“It has all been so terrible that I can hardly write what I have seen today.  … Shall I ever forget it? It was hell let loose.”

So wrote a lieutenant in the Army Service Corps, 1st Australian Division, on the evening of the first day of the invasion at Anzac Cove in Turkey in 1915.

He continued: “Guns boomed from everywhere and it was an awfully anxious time for us watching every lot of our boat parties getting ashore, and though shots and shells were coming out to us we were concerned more for those trying to land.  It wasn’t very long before boatloads of wounded were being brought back onto the hospital ships, and they had to pass through our lines.  I will never forget it – I felt sick and had to turn away.”

Another account said: “Of the 10,000 Anzacs who landed that fateful day, more than 2000 were killed or wounded before darkness fell.  The injured were first attended to at a dressing station on the beach, before being ferried out to the hospital ships lying offshore where lights blazed through the night.”

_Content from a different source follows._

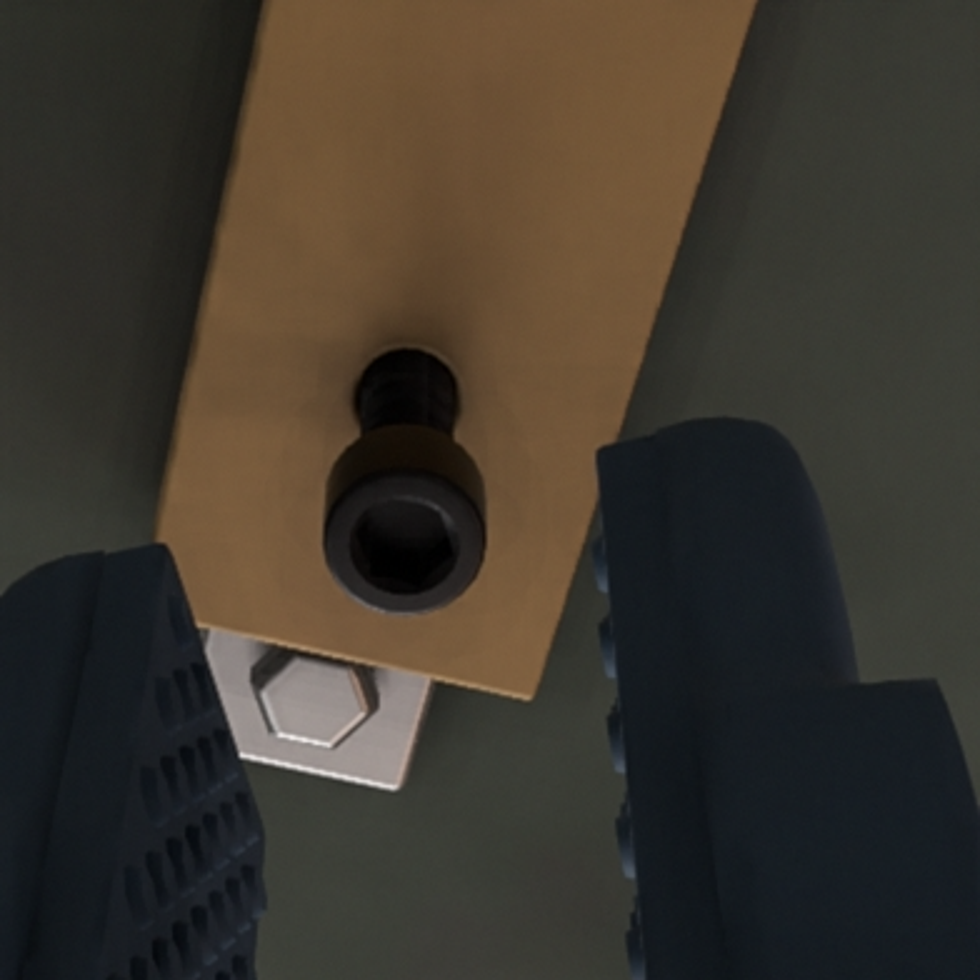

Even today, more than 100 years on, we are struck by the horrors the troops (on both sides) endured there and on other battlefields, repeated again and again up to today’s hideous conflicts in Ukraine, Yemen, Syria, Myanmar and other places.

I was born a decade after the end of the Second World War, but I grew up with adults around me for whom this was a life-defining event.

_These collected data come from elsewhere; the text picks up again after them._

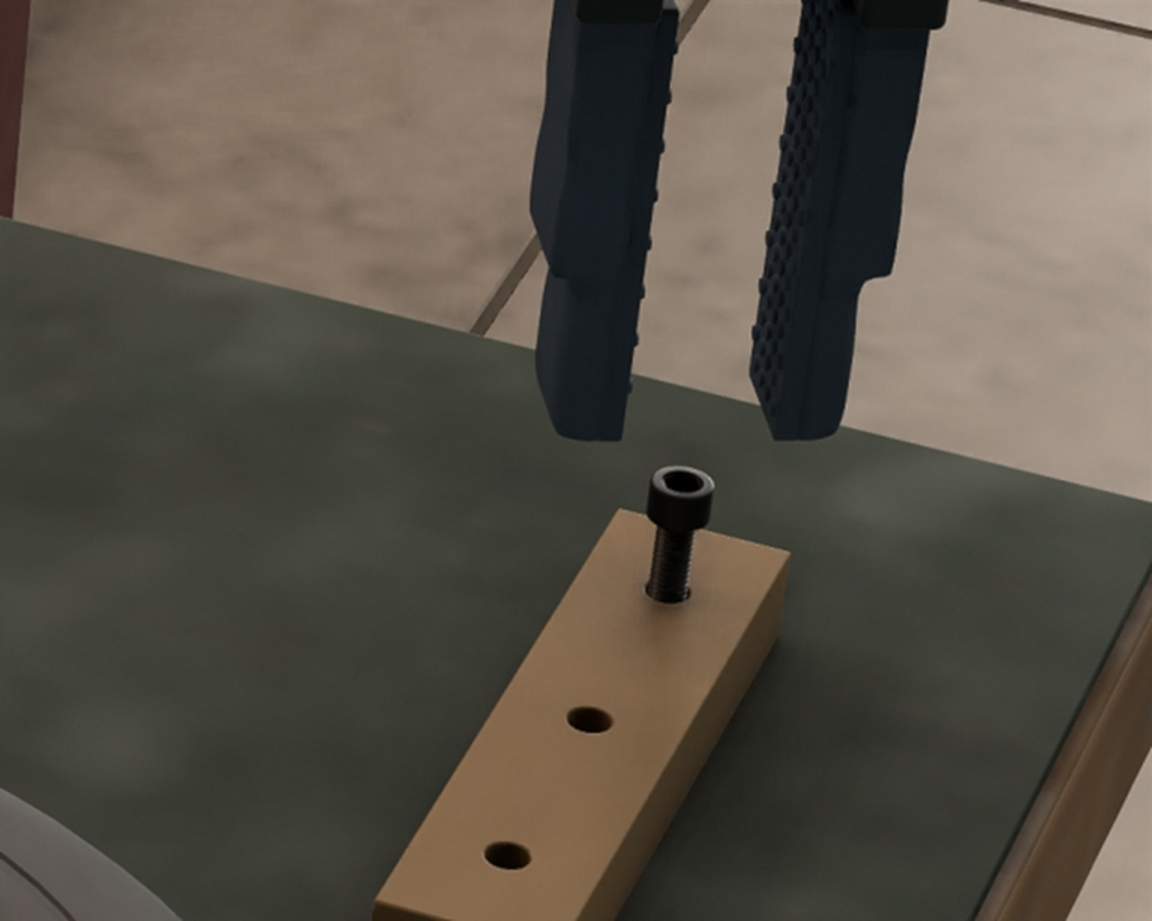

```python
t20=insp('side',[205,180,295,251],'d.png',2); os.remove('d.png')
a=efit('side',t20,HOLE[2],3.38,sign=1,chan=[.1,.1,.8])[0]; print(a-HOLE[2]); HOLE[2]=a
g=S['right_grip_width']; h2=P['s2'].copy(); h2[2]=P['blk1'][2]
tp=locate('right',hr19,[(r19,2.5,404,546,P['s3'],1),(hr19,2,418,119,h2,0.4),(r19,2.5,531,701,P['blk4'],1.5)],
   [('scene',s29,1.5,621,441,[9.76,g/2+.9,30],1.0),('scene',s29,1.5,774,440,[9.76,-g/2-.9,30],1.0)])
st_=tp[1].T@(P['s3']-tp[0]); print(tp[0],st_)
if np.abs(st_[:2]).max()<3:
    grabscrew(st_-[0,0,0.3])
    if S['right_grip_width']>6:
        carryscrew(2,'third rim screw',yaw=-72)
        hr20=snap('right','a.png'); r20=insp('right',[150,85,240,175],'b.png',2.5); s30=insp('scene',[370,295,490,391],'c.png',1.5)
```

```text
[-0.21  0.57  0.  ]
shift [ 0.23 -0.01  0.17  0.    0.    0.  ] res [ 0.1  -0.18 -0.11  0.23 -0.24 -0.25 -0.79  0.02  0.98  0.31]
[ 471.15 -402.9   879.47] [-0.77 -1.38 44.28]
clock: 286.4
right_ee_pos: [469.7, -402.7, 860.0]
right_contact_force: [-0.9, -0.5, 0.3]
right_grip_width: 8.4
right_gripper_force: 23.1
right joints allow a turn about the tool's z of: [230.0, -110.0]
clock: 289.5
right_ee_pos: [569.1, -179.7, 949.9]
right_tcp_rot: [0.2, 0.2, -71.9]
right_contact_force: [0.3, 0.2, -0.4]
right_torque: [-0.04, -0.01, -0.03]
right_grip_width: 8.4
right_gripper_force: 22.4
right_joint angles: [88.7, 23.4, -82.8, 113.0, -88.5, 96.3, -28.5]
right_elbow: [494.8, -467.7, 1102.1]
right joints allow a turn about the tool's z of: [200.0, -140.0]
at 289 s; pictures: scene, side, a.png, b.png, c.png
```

I was born a decade after the end of the Second World War, but I grew up with adults around me for whom this was a life-defining event. Schoolchildren would buy small commemorative ribbons to wear on Anzac Day and paper poppies for Remembrance Day. I recall attending Anzac Day marches as a small child and seeing the last of the Boer War veterans walking in thin ranks down the street. The “returned men”, as they were known, often seemed to me to be morose and too inclined to drunkenness on these times of commemoration, but then what does a small child understand of the experiences I now know they had been through?

The existence of repressed pain came home to me as a teenager when my father told me about the response of one of his work colleagues to encountering a Japanese delegation behind the development of the Central Queensland coalfields. His workmate had been a prisoner of war in Changi and survived the War to emerge as a living skeleton on VJ day.

Nursed back to health on a diet supplemented by Vegemite dissolved in hot water he was not, under any circumstances, going to shake the hands of the businessmen whose countrymen treated him so cruelly. I don’t know if he was shocked by the depths of feeling that arose within him, but these were deep wounds unhealed by the passing of time. Who knows how the legacy of Russia’s brutal invasion of Ukraine will play out in the years to come?

It is the nature of history that we can only look at events that we were not part of from the perspective and social constructs of our own time and place. It goes without saying that the people who endured such hardship and suffered such loss hoped for a better world to emerge out of the wreckage that they had emerged from. There were lessons aplenty for both the victors and the vanquished.

Modern commentary tends to judge the people of this era harshly as too monochrome, too British in their sensibilities. Yet, it was this generation of Australians who opened up the society they knew for people who had suffered the harsh experiences of the war, as refugees and migrants. I suspect that this was due to a lesson they had learned about shared humanity through the hard times they had differently endured.

“I have seen evidence in action that man is essentially a religious being.  When he is face-to-face with the eternal he turns to God as naturally as a flower turns to the sun.” – Chaplain Frank J Hartley

Chaplain Frank J Hartley, who served the men of the 7th Australian Division Cavalry Regiment in New Guinea, has left some powerful reflections of the battle that left 55 men of that regiment dead over a 10-day period in December 1942: “I feel that I know something of the deeper meaning of Christianity since our baptism of fire.  Things that were believed in sincerely are now believed in passionately.  I have seen evidence in action that man is essentially a religious being.  When he is face-to-face with the eternal he turns to God as naturally as a flower turns to the sun.”

The Old Testament has a powerful image in the book of the prophet Ezekiel, when God shows Ezekiel a valley of dry human bones and asks one piercing question, “Mortal can these dry bones live?” This question, in one form or another is always the question that broken and exhausted people need to answer after the devastation of war.

This question searched deep into Ezekiel’s heart as he pondered what future could possibly arise from disaster. His answer was ‘O Lord, you know.’ At the one time he made a recognition of God’s sovereignty and seized a hope for restoration when even his own imagination for the future of his nation had failed.

It is God alone who can bring healing between those who have been foes, God alone who can stir up compassion and empathy for the plight of citizens in formerly warring nations. Through God’s healing power and mercy the evils of one era are not the inevitable forces to shape the future.

By their nature, events of remembrance look back to the past – but they invite us also to look forward to the future and to our responsibility as the ones who carry the values of or society into that future.  In whatever role we find ourselves in, we can make our own the qualities we admire that we have read about or as we have seen them in others.